Meu amigo estava sentado com a cabeça apoiada nas mãos, mergulhado em reflexões. Ele então se levantou e tocou a campainha.

– Ames – ele disse, quando o mordomo entrou –, onde está o sr. Cecil agora?

– Vou ver, senhor.

Voltou pouco depois para dizer que o sr. Barker estava no jardim.

– Você se lembra, Ames, o que o sr. Barker estava calçando quando você se encontrou com ele ontem à noite no escritório?

– Sim, sr. Holmes. Estava usando chinelos de feltro. Eu lhe trouxe as botas quando ele ia sair para ir à polícia.

– Onde estão os chinelos agora?

– Ainda estão embaixo da cadeira, no hall.

– Ótimo, Ames. Realmente é importante saber quais são as pegadas do sr. Barker e as pegadas de pessoas que vieram de fora.

– Sim, senhor. Posso dizer que percebi que os chinelos estavam manchados de sangue. E os meus também estavam.

– Isso é muito natural, considerando-se as condições do escritório. Ótimo, Ames. Chamaremos outra vez se precisarmos de você.

Pouco depois estávamos no escritório. Holmes trouxera os chinelos que estavam no hall. Como observara Ames, as solas dos dois pés estavam escuras de sangue.
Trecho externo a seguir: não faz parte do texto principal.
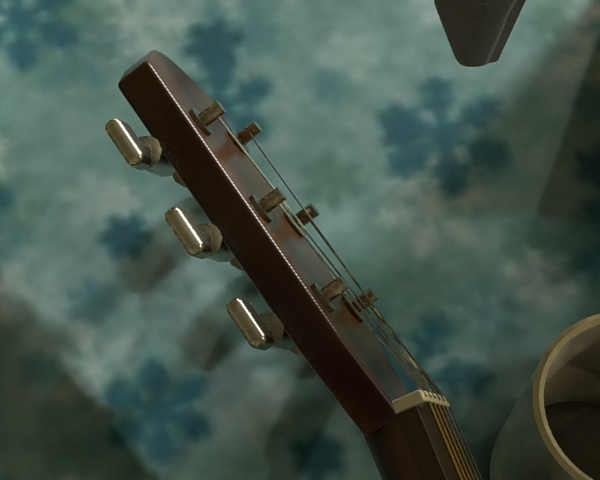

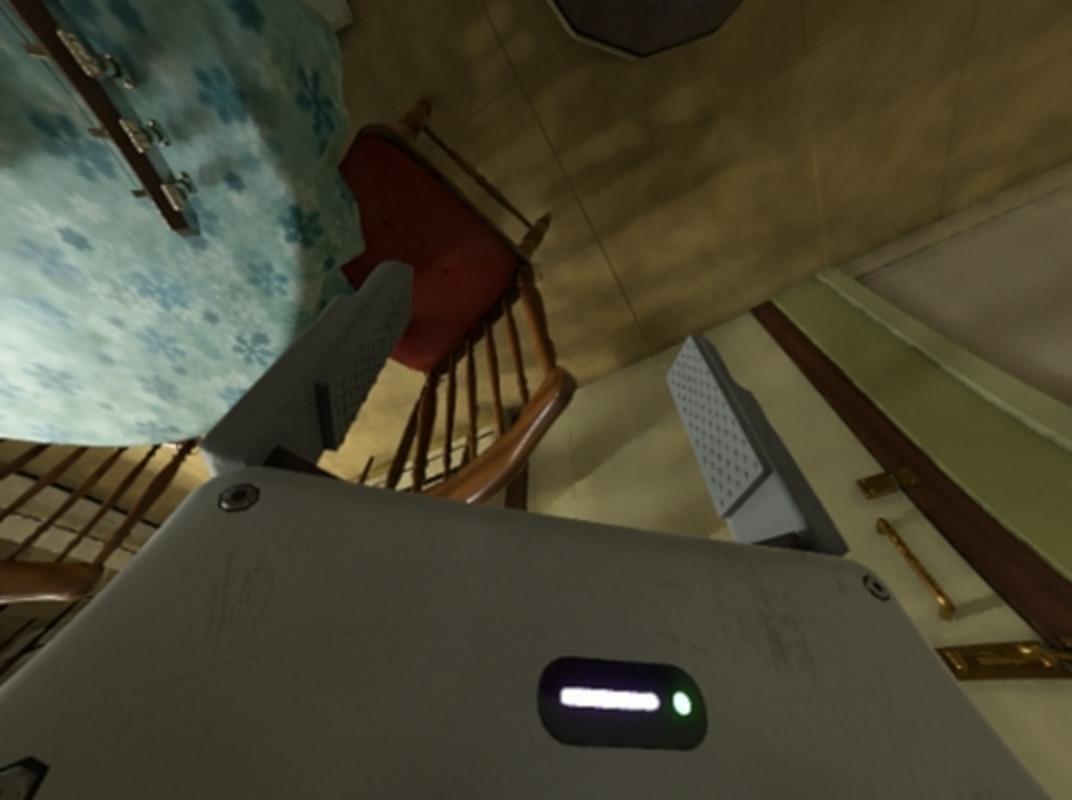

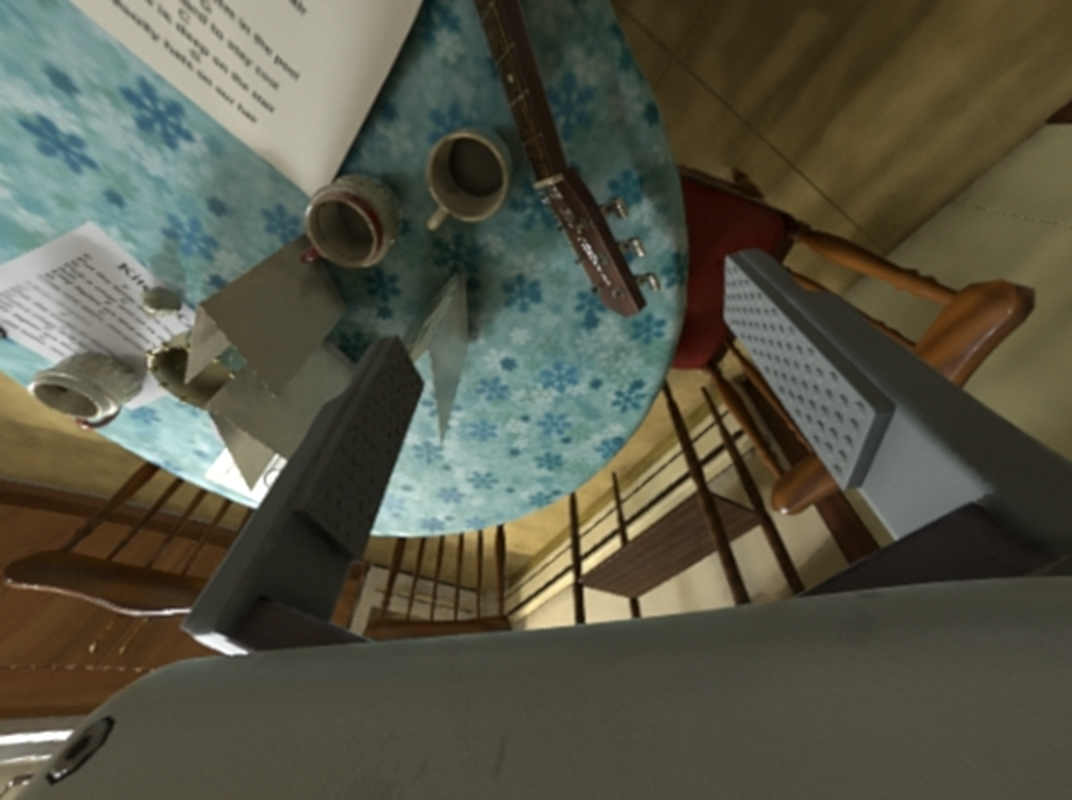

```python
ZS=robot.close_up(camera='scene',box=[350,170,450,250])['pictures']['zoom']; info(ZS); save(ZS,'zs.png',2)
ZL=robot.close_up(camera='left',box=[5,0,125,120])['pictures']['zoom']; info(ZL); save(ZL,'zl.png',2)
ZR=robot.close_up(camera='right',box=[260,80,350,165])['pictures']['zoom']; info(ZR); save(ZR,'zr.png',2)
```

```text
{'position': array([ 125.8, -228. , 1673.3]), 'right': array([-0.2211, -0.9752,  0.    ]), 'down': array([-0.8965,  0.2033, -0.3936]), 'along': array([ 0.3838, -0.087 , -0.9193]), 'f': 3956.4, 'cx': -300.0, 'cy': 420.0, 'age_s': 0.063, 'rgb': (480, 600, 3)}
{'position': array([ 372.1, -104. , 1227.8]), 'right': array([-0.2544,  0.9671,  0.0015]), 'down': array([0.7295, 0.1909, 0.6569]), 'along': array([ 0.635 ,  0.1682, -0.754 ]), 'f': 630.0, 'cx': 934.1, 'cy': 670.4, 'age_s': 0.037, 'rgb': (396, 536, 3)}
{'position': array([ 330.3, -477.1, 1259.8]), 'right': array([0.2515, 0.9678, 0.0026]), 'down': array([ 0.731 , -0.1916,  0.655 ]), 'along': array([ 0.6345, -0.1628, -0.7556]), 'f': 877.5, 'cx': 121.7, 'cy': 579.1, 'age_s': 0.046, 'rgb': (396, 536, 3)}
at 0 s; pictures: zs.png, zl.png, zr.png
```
– Estranho! – Holmes murmurou ao chegar à janela e examinar os chinelos minuciosamente. – Muito estranho mesmo!

Com uma de suas pinças ele colocou o chinelo sobre a mancha de sangue que havia no peitoril. As duas correspondiam perfeitamente. Ele sorriu em silêncio para seus colegas.

O inspetor ficou transfigurado de excitação. Seu sotaque parecia ter ficado mais acentuado ainda.

– Puxa! – ele exclamou – não há a menor dúvida! Barker fez essa marca aí na janela. É muito maior do que a marca de qualquer bota. Lembro-me de que o senhor disse que era um pé chato, e aqui está a explicação. Mas o que houve afinal, sr. Holmes? O que houve?

– Bem, o que houve? – meu amigo repetiu, pensativo.

White Mason ria e esfregava as mãos gordas com uma satisfação profissional.

– Eu disse que era um caso dos grandes! – ele exclamou. – E é mesmo dos grandes!